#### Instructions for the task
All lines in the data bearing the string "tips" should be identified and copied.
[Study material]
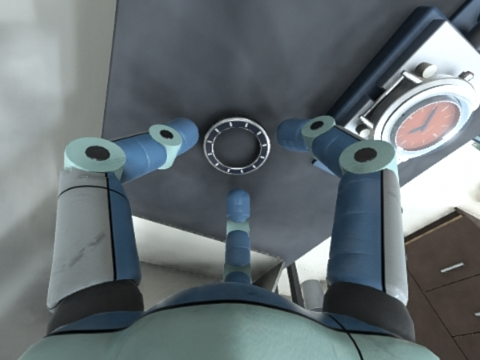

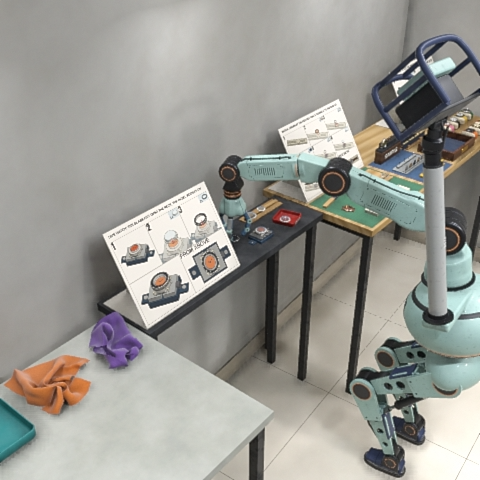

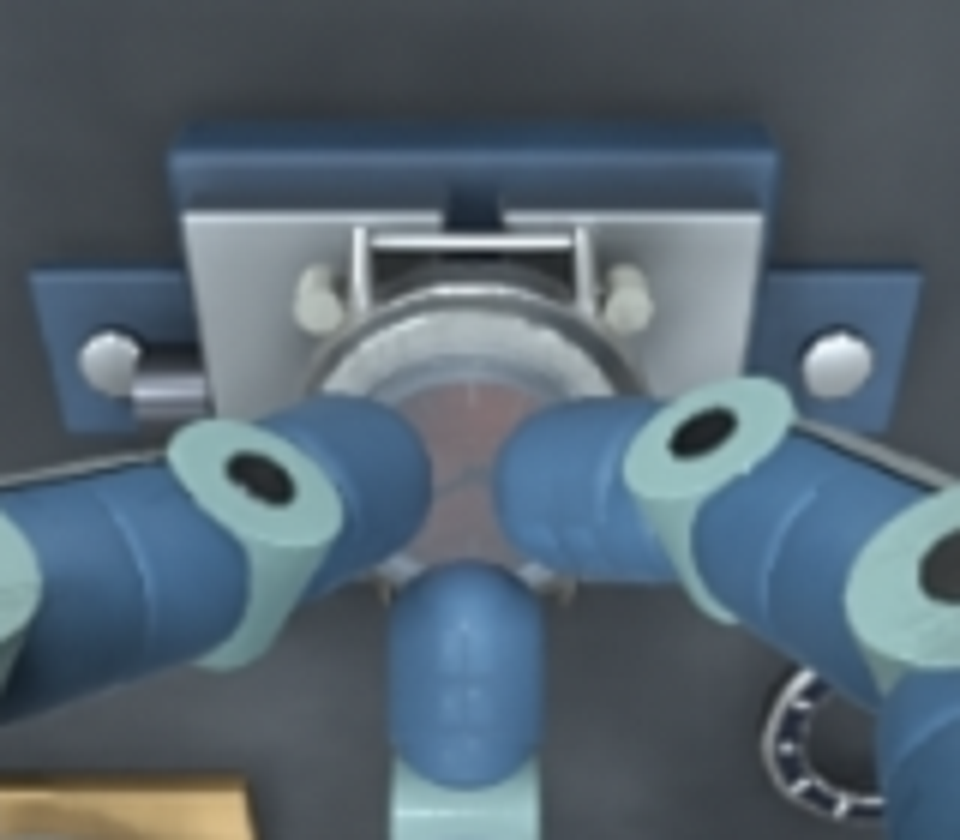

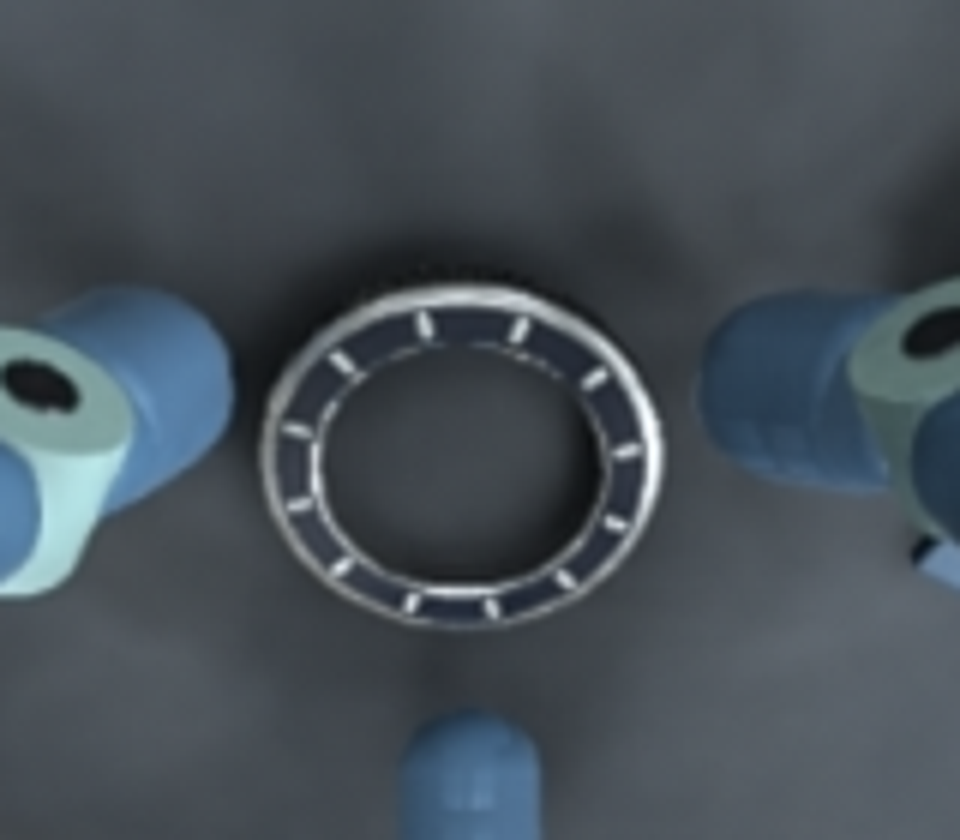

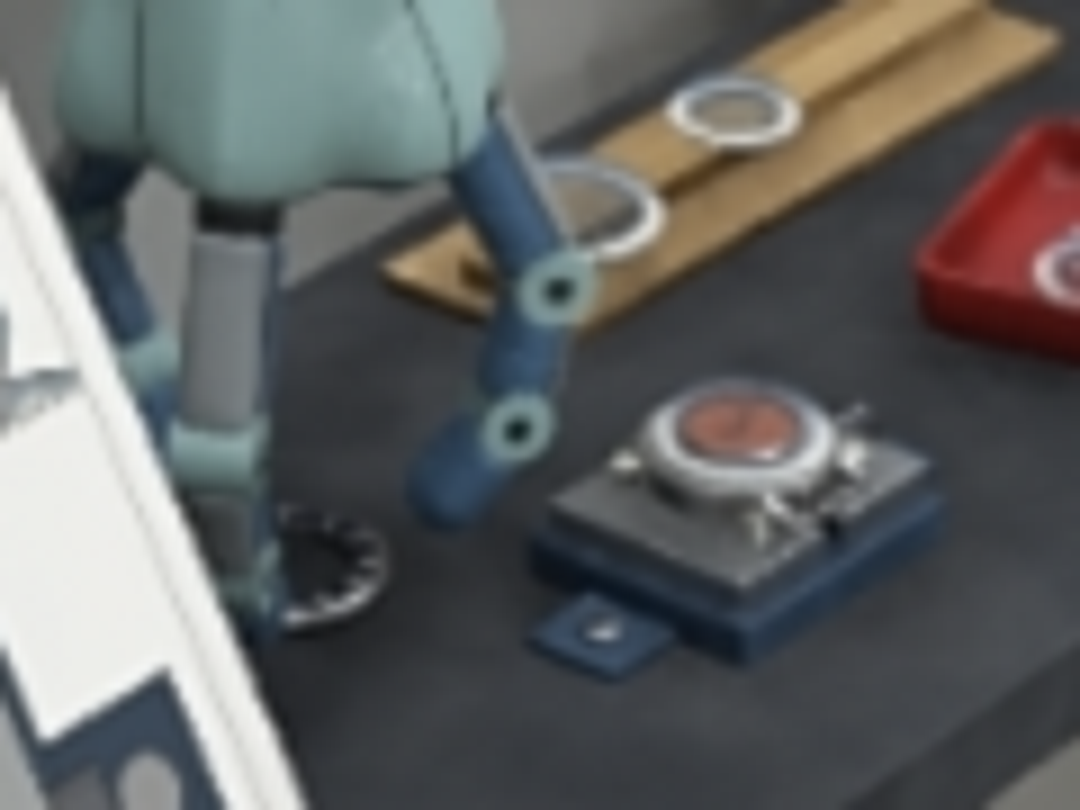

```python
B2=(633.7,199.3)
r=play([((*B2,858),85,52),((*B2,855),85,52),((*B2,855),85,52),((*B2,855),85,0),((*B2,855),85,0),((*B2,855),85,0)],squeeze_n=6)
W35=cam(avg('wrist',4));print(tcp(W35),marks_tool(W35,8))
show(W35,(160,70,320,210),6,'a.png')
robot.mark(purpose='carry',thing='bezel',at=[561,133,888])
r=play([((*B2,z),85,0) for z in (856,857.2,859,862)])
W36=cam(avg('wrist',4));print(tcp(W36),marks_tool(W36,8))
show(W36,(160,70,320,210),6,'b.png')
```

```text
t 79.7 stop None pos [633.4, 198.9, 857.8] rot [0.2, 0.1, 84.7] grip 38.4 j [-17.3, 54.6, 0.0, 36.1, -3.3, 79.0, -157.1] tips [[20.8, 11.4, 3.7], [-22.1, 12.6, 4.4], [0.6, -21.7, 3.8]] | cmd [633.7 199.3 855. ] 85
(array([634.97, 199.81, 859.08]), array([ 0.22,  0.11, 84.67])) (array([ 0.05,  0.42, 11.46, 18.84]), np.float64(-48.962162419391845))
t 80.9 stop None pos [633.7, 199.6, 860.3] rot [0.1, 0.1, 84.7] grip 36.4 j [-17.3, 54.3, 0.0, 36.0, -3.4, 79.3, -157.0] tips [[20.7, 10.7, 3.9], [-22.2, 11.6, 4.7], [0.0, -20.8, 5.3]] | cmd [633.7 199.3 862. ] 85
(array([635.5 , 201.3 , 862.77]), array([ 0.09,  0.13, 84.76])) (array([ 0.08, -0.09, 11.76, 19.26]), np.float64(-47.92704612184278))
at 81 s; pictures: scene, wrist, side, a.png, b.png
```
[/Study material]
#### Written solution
t 79.7 stop None pos [633.4, 198.9, 857.8] rot [0.2, 0.1, 84.7] grip 38.4 j [-17.3, 54.6, 0.0, 36.1, -3.3, 79.0, -157.1] tips [[20.8, 11.4, 3.7], [-22.1, 12.6, 4.4], [0.6, -21.7, 3.8]] | cmd [633.7 199.3 855. ] 85
t 80.9 stop None pos [633.7, 199.6, 860.3] rot [0.1, 0.1, 84.7] grip 36.4 j [-17.3, 54.3, 0.0, 36.0, -3.4, 79.3, -157.0] tips [[20.7, 10.7, 3.9], [-22.2, 11.6, 4.7], [0.0, -20.8, 5.3]] | cmd [633.7 199.3 862. ] 85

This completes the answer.